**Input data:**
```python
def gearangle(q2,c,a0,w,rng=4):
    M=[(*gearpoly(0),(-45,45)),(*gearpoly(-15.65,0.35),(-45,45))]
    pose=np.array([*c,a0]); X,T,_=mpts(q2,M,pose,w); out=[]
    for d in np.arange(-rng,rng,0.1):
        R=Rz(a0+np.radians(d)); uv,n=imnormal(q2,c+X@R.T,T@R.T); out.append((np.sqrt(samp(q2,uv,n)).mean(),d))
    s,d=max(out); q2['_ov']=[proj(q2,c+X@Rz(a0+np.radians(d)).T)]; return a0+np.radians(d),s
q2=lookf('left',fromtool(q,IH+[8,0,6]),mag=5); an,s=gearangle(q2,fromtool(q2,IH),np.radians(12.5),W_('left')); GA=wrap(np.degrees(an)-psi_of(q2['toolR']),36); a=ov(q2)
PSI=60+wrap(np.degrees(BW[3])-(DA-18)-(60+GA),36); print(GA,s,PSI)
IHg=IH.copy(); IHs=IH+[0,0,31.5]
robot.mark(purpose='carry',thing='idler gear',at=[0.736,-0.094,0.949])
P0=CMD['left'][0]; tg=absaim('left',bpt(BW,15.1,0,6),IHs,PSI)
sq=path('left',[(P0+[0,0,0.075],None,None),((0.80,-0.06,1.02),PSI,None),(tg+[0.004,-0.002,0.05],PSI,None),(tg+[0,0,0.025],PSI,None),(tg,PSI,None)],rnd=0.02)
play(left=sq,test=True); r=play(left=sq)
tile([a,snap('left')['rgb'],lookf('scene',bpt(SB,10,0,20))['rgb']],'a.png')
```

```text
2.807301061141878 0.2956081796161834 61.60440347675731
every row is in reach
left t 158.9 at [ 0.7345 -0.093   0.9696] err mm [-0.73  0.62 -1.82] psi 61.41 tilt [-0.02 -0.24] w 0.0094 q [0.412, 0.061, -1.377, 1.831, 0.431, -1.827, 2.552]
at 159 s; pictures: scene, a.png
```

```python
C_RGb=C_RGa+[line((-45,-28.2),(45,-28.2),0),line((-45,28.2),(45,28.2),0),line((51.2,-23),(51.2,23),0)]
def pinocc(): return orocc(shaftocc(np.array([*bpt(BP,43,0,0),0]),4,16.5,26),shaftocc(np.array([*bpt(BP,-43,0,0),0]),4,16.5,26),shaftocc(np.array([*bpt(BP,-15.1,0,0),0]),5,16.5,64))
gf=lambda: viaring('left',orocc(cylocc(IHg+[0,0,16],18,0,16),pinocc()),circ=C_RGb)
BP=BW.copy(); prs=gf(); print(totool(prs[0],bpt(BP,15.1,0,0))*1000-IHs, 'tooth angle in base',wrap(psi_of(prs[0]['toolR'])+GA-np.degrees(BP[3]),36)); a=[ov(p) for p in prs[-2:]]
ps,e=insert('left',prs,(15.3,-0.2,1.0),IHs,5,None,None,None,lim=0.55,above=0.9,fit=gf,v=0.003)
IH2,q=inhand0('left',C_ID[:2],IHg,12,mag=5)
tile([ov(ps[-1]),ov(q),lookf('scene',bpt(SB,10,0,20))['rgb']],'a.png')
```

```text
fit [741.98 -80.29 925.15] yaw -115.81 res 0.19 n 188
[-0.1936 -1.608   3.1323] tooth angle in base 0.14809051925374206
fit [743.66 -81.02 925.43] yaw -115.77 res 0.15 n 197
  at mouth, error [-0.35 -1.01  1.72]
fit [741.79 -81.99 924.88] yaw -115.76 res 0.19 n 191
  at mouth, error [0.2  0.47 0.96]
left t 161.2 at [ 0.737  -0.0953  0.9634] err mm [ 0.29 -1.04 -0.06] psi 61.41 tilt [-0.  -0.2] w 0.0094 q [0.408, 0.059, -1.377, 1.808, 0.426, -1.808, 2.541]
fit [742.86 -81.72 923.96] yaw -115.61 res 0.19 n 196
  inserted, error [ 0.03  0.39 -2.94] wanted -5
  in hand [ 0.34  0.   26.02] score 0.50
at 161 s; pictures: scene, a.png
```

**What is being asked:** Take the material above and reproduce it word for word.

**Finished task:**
```python
def gearangle(q2,c,a0,w,rng=4):
    M=[(*gearpoly(0),(-45,45)),(*gearpoly(-15.65,0.35),(-45,45))]
    pose=np.array([*c,a0]); X,T,_=mpts(q2,M,pose,w); out=[]
    for d in np.arange(-rng,rng,0.1):
        R=Rz(a0+np.radians(d)); uv,n=imnormal(q2,c+X@R.T,T@R.T); out.append((np.sqrt(samp(q2,uv,n)).mean(),d))
    s,d=max(out); q2['_ov']=[proj(q2,c+X@Rz(a0+np.radians(d)).T)]; return a0+np.radians(d),s
q2=lookf('left',fromtool(q,IH+[8,0,6]),mag=5); an,s=gearangle(q2,fromtool(q2,IH),np.radians(12.5),W_('left')); GA=wrap(np.degrees(an)-psi_of(q2['toolR']),36); a=ov(q2)
PSI=60+wrap(np.degrees(BW[3])-(DA-18)-(60+GA),36); print(GA,s,PSI)
IHg=IH.copy(); IHs=IH+[0,0,31.5]
robot.mark(purpose='carry',thing='idler gear',at=[0.736,-0.094,0.949])
P0=CMD['left'][0]; tg=absaim('left',bpt(BW,15.1,0,6),IHs,PSI)
sq=path('left',[(P0+[0,0,0.075],None,None),((0.80,-0.06,1.02),PSI,None),(tg+[0.004,-0.002,0.05],PSI,None),(tg+[0,0,0.025],PSI,None),(tg,PSI,None)],rnd=0.02)
play(left=sq,test=True); r=play(left=sq)
tile([a,snap('left')['rgb'],lookf('scene',bpt(SB,10,0,20))['rgb']],'a.png')
```

```text
2.807301061141878 0.2956081796161834 61.60440347675731
every row is in reach
left t 158.9 at [ 0.7345 -0.093   0.9696] err mm [-0.73  0.62 -1.82] psi 61.41 tilt [-0.02 -0.24] w 0.0094 q [0.412, 0.061, -1.377, 1.831, 0.431, -1.827, 2.552]
at 159 s; pictures: scene, a.png
```

```python
C_RGb=C_RGa+[line((-45,-28.2),(45,-28.2),0),line((-45,28.2),(45,28.2),0),line((51.2,-23),(51.2,23),0)]
def pinocc(): return orocc(shaftocc(np.array([*bpt(BP,43,0,0),0]),4,16.5,26),shaftocc(np.array([*bpt(BP,-43,0,0),0]),4,16.5,26),shaftocc(np.array([*bpt(BP,-15.1,0,0),0]),5,16.5,64))
gf=lambda: viaring('left',orocc(cylocc(IHg+[0,0,16],18,0,16),pinocc()),circ=C_RGb)
BP=BW.copy(); prs=gf(); print(totool(prs[0],bpt(BP,15.1,0,0))*1000-IHs, 'tooth angle in base',wrap(psi_of(prs[0]['toolR'])+GA-np.degrees(BP[3]),36)); a=[ov(p) for p in prs[-2:]]
ps,e=insert('left',prs,(15.3,-0.2,1.0),IHs,5,None,None,None,lim=0.55,above=0.9,fit=gf,v=0.003)
IH2,q=inhand0('left',C_ID[:2],IHg,12,mag=5)
tile([ov(ps[-1]),ov(q),lookf('scene',bpt(SB,10,0,20))['rgb']],'a.png')
```

```text
fit [741.98 -80.29 925.15] yaw -115.81 res 0.19 n 188
[-0.1936 -1.608   3.1323] tooth angle in base 0.14809051925374206
fit [743.66 -81.02 925.43] yaw -115.77 res 0.15 n 197
  at mouth, error [-0.35 -1.01  1.72]
fit [741.79 -81.99 924.88] yaw -115.76 res 0.19 n 191
  at mouth, error [0.2  0.47 0.96]
left t 161.2 at [ 0.737  -0.0953  0.9634] err mm [ 0.29 -1.04 -0.06] psi 61.41 tilt [-0.  -0.2] w 0.0094 q [0.408, 0.059, -1.377, 1.808, 0.426, -1.808, 2.541]
fit [742.86 -81.72 923.96] yaw -115.61 res 0.19 n 196
  inserted, error [ 0.03  0.39 -2.94] wanted -5
  in hand [ 0.34  0.   26.02] score 0.50
at 161 s; pictures: scene, a.png
```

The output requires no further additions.